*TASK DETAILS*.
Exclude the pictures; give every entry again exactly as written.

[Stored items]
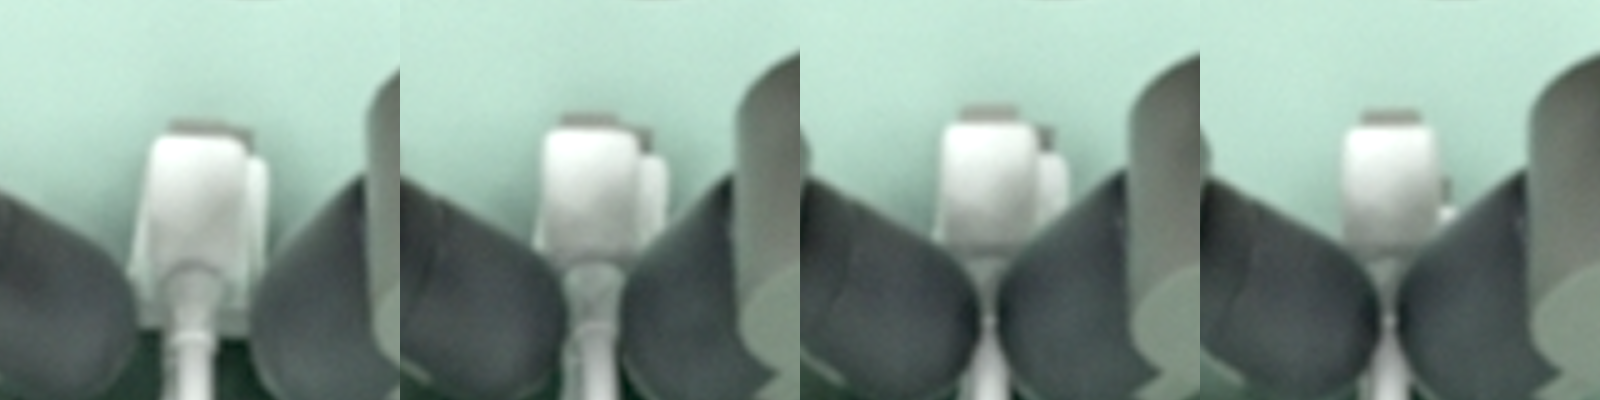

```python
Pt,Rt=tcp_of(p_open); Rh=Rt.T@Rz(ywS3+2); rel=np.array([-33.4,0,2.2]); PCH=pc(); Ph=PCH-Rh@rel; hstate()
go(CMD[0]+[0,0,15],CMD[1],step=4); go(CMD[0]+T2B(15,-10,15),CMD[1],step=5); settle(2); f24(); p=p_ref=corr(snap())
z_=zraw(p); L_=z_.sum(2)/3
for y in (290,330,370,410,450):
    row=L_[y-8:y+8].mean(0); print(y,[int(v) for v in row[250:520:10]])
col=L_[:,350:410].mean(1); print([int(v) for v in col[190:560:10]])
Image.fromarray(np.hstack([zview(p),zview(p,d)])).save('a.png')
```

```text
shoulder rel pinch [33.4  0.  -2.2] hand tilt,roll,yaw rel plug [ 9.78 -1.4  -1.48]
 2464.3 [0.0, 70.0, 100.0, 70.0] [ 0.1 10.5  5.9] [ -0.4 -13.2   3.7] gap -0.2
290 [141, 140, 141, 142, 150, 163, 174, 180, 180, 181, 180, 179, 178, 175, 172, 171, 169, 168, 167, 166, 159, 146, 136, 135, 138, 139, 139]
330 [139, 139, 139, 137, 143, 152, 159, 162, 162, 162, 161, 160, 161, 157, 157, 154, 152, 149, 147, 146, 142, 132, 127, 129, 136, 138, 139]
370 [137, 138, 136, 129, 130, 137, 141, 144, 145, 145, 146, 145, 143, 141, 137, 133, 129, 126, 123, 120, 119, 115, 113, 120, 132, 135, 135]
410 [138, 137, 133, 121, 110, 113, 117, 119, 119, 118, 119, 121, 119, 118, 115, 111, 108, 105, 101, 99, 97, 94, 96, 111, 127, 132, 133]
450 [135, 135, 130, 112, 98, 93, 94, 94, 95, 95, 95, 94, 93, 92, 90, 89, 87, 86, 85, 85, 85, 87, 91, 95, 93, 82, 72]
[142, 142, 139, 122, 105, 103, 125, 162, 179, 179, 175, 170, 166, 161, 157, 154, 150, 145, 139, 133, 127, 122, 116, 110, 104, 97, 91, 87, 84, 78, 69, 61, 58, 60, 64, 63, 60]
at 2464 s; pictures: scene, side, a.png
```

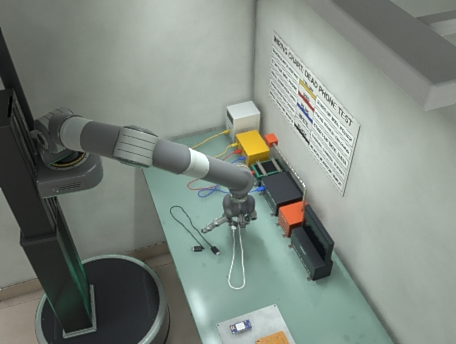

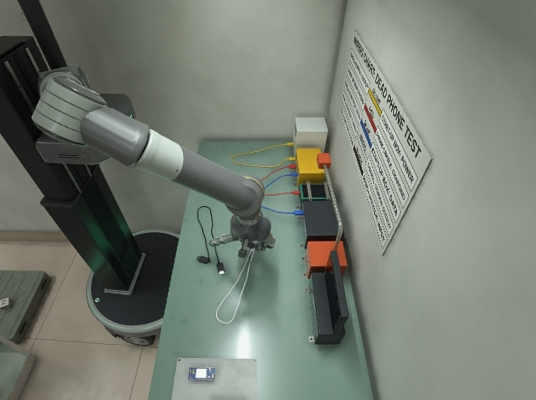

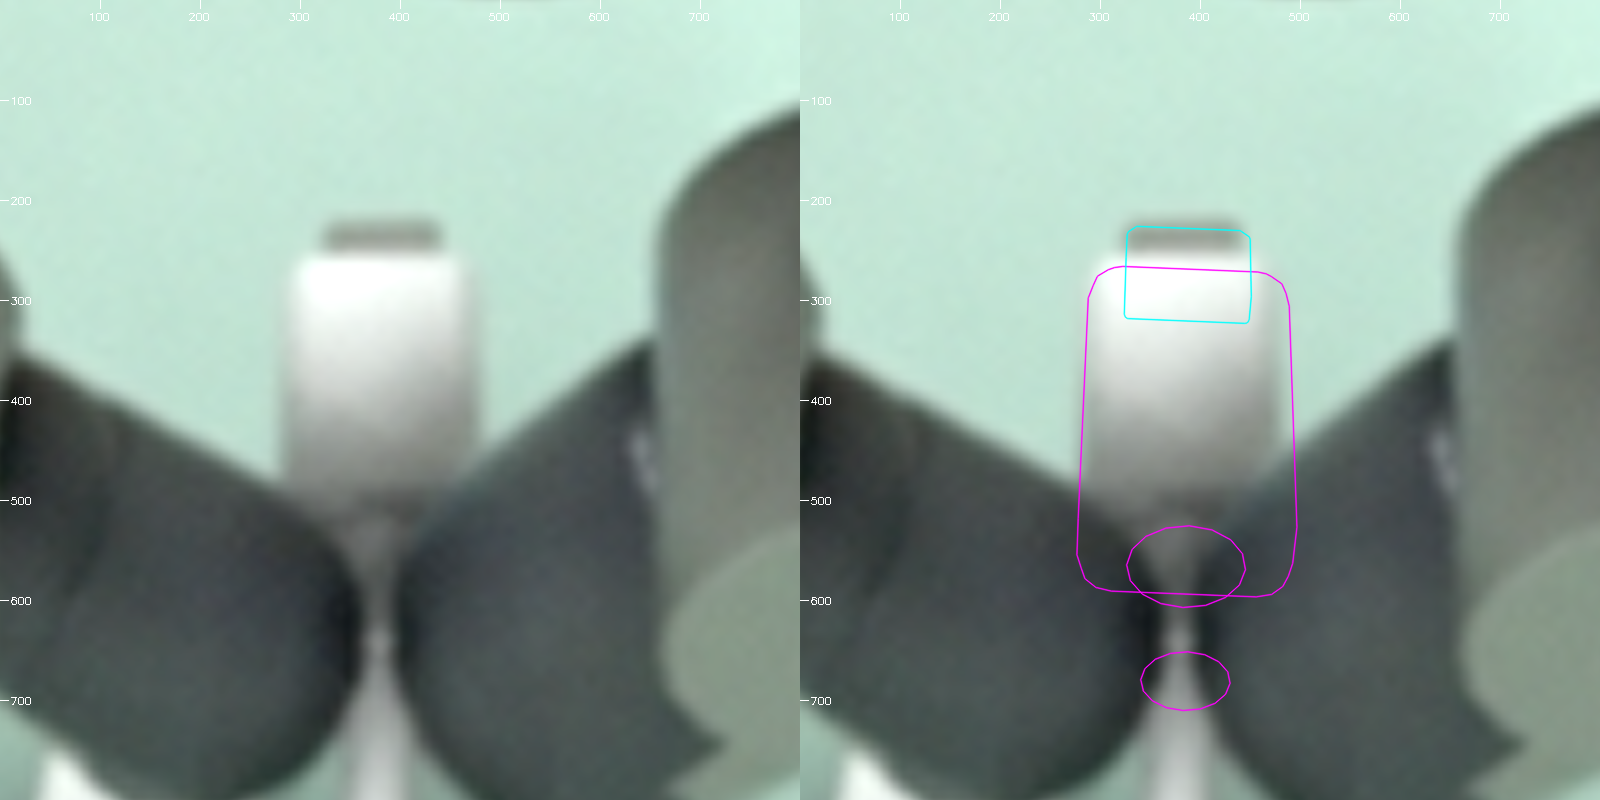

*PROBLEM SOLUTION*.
```python
Pt,Rt=tcp_of(p_open); Rh=Rt.T@Rz(ywS3+2); rel=np.array([-33.4,0,2.2]); PCH=pc(); Ph=PCH-Rh@rel; hstate()
go(CMD[0]+[0,0,15],CMD[1],step=4); go(CMD[0]+T2B(15,-10,15),CMD[1],step=5); settle(2); f24(); p=p_ref=corr(snap())
z_=zraw(p); L_=z_.sum(2)/3
for y in (290,330,370,410,450):
    row=L_[y-8:y+8].mean(0); print(y,[int(v) for v in row[250:520:10]])
col=L_[:,350:410].mean(1); print([int(v) for v in col[190:560:10]])
Image.fromarray(np.hstack([zview(p),zview(p,d)])).save('a.png')
```

```text
shoulder rel pinch [33.4  0.  -2.2] hand tilt,roll,yaw rel plug [ 9.78 -1.4  -1.48]
 2464.3 [0.0, 70.0, 100.0, 70.0] [ 0.1 10.5  5.9] [ -0.4 -13.2   3.7] gap -0.2
290 [141, 140, 141, 142, 150, 163, 174, 180, 180, 181, 180, 179, 178, 175, 172, 171, 169, 168, 167, 166, 159, 146, 136, 135, 138, 139, 139]
330 [139, 139, 139, 137, 143, 152, 159, 162, 162, 162, 161, 160, 161, 157, 157, 154, 152, 149, 147, 146, 142, 132, 127, 129, 136, 138, 139]
370 [137, 138, 136, 129, 130, 137, 141, 144, 145, 145, 146, 145, 143, 141, 137, 133, 129, 126, 123, 120, 119, 115, 113, 120, 132, 135, 135]
410 [138, 137, 133, 121, 110, 113, 117, 119, 119, 118, 119, 121, 119, 118, 115, 111, 108, 105, 101, 99, 97, 94, 96, 111, 127, 132, 133]
450 [135, 135, 130, 112, 98, 93, 94, 94, 95, 95, 95, 94, 93, 92, 90, 89, 87, 86, 85, 85, 85, 87, 91, 95, 93, 82, 72]
[142, 142, 139, 122, 105, 103, 125, 162, 179, 179, 175, 170, 166, 161, 157, 154, 150, 145, 139, 133, 127, 122, 116, 110, 104, 97, 91, 87, 84, 78, 69, 61, 58, 60, 64, 63, 60]
at 2464 s; pictures: scene, side, a.png
```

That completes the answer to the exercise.